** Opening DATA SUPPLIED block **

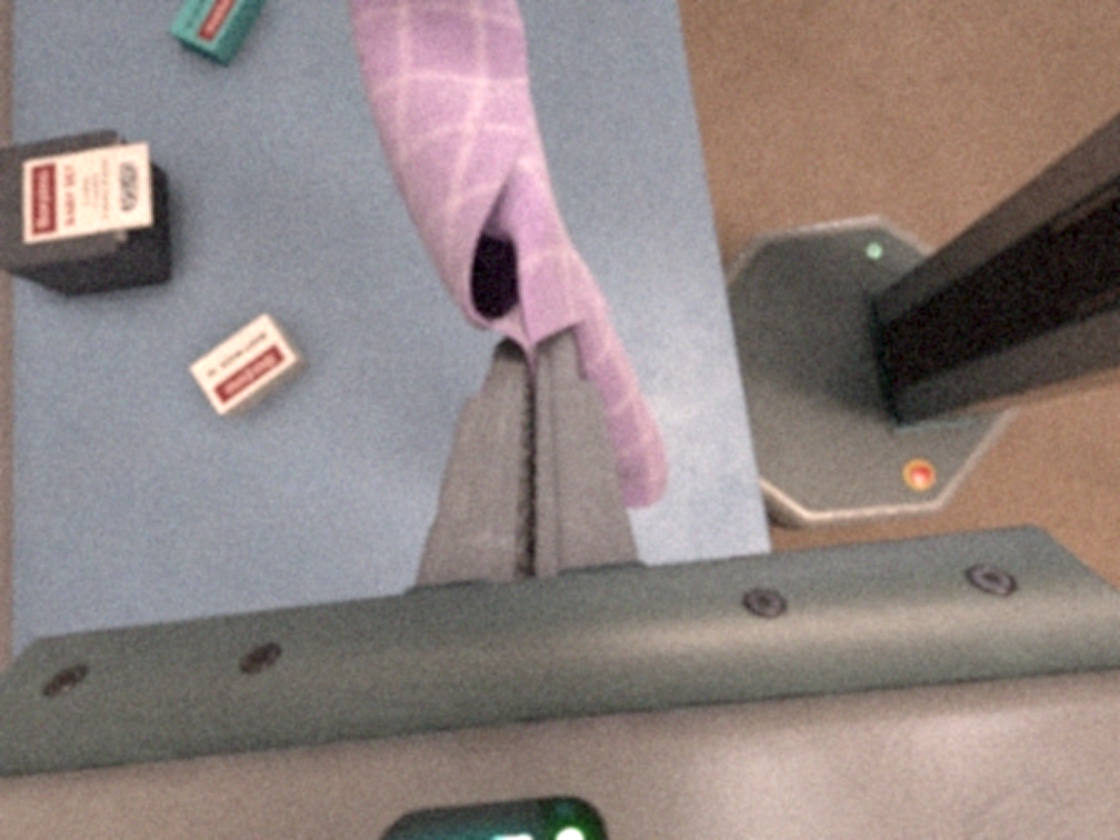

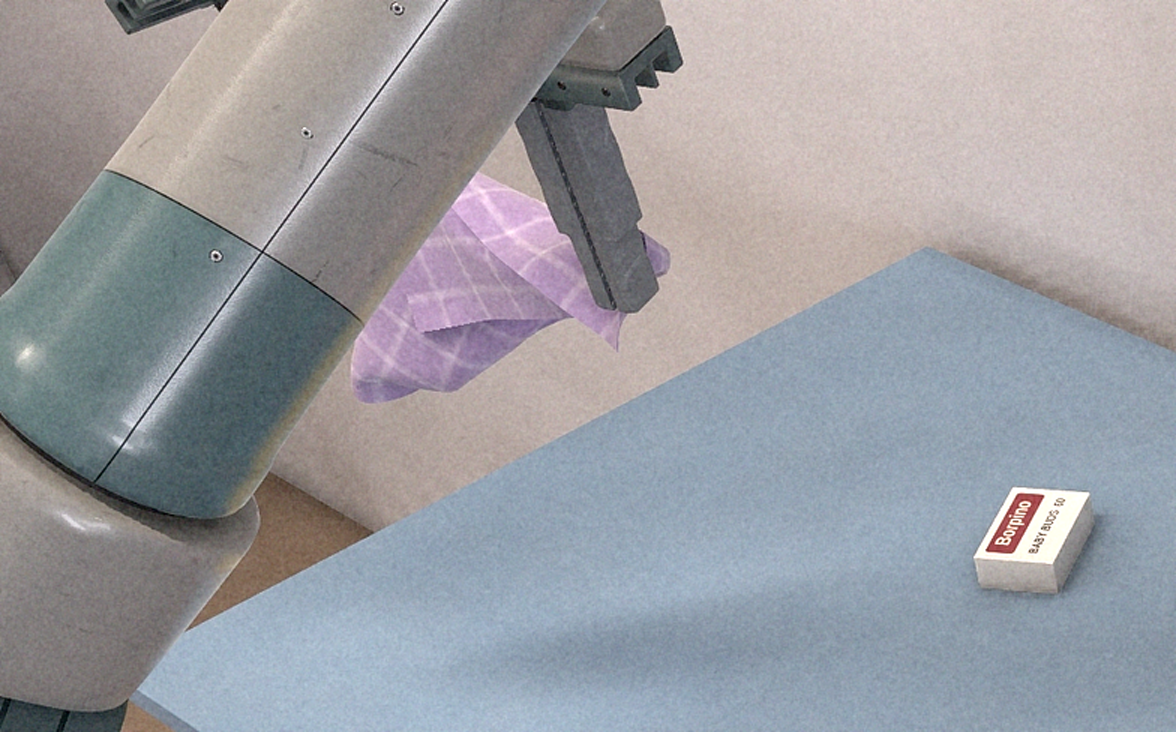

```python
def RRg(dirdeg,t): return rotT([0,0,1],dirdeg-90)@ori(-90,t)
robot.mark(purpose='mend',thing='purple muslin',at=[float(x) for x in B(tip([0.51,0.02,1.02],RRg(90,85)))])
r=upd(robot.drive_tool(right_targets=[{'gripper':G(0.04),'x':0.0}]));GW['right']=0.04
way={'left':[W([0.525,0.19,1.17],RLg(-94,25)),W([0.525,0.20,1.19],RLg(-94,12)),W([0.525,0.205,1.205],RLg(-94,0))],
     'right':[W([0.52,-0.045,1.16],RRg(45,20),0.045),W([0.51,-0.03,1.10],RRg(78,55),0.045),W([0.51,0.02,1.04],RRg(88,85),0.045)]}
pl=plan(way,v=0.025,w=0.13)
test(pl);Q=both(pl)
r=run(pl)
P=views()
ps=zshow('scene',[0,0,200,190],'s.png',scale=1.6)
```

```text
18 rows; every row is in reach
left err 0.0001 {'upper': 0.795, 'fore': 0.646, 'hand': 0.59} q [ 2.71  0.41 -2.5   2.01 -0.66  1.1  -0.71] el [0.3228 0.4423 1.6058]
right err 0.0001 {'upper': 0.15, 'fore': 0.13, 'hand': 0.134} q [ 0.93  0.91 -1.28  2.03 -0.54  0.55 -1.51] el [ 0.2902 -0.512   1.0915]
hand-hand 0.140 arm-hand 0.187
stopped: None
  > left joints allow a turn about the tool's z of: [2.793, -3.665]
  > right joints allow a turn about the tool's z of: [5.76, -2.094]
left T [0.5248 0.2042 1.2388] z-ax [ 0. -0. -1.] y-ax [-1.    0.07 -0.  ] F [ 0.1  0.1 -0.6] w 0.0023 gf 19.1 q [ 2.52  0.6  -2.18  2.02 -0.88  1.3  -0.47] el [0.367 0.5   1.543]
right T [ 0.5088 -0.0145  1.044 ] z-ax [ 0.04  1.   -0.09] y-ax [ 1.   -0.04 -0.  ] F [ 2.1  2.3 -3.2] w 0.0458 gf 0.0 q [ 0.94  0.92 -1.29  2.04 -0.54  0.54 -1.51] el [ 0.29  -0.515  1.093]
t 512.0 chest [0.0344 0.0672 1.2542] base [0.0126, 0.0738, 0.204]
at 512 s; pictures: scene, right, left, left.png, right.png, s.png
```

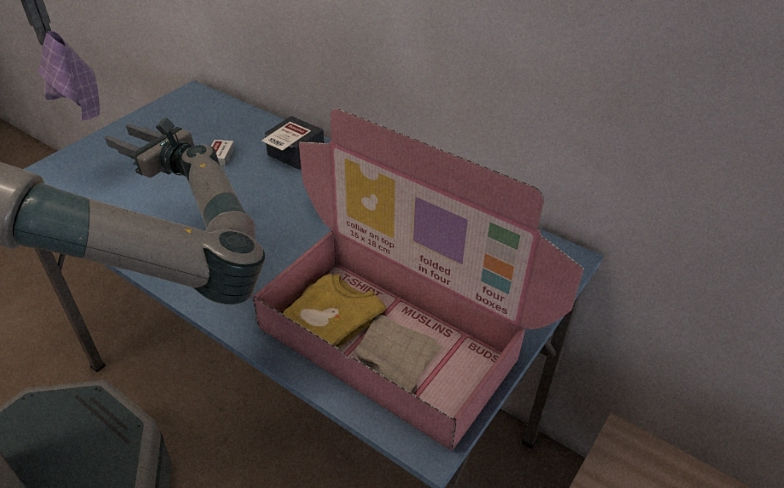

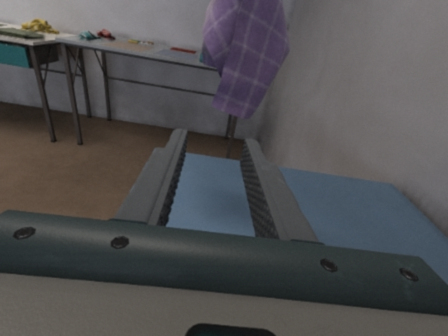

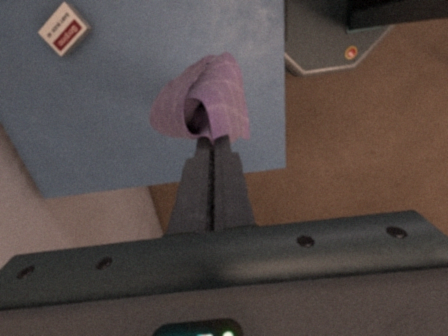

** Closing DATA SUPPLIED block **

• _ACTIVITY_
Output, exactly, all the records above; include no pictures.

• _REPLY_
```python
def RRg(dirdeg,t): return rotT([0,0,1],dirdeg-90)@ori(-90,t)
robot.mark(purpose='mend',thing='purple muslin',at=[float(x) for x in B(tip([0.51,0.02,1.02],RRg(90,85)))])
r=upd(robot.drive_tool(right_targets=[{'gripper':G(0.04),'x':0.0}]));GW['right']=0.04
way={'left':[W([0.525,0.19,1.17],RLg(-94,25)),W([0.525,0.20,1.19],RLg(-94,12)),W([0.525,0.205,1.205],RLg(-94,0))],
     'right':[W([0.52,-0.045,1.16],RRg(45,20),0.045),W([0.51,-0.03,1.10],RRg(78,55),0.045),W([0.51,0.02,1.04],RRg(88,85),0.045)]}
pl=plan(way,v=0.025,w=0.13)
test(pl);Q=both(pl)
r=run(pl)
P=views()
ps=zshow('scene',[0,0,200,190],'s.png',scale=1.6)
```

```text
18 rows; every row is in reach
left err 0.0001 {'upper': 0.795, 'fore': 0.646, 'hand': 0.59} q [ 2.71  0.41 -2.5   2.01 -0.66  1.1  -0.71] el [0.3228 0.4423 1.6058]
right err 0.0001 {'upper': 0.15, 'fore': 0.13, 'hand': 0.134} q [ 0.93  0.91 -1.28  2.03 -0.54  0.55 -1.51] el [ 0.2902 -0.512   1.0915]
hand-hand 0.140 arm-hand 0.187
stopped: None
  > left joints allow a turn about the tool's z of: [2.793, -3.665]
  > right joints allow a turn about the tool's z of: [5.76, -2.094]
left T [0.5248 0.2042 1.2388] z-ax [ 0. -0. -1.] y-ax [-1.    0.07 -0.  ] F [ 0.1  0.1 -0.6] w 0.0023 gf 19.1 q [ 2.52  0.6  -2.18  2.02 -0.88  1.3  -0.47] el [0.367 0.5   1.543]
right T [ 0.5088 -0.0145  1.044 ] z-ax [ 0.04  1.   -0.09] y-ax [ 1.   -0.04 -0.  ] F [ 2.1  2.3 -3.2] w 0.0458 gf 0.0 q [ 0.94  0.92 -1.29  2.04 -0.54  0.54 -1.51] el [ 0.29  -0.515  1.093]
t 512.0 chest [0.0344 0.0672 1.2542] base [0.0126, 0.0738, 0.204]
at 512 s; pictures: scene, right, left, left.png, right.png, s.png
```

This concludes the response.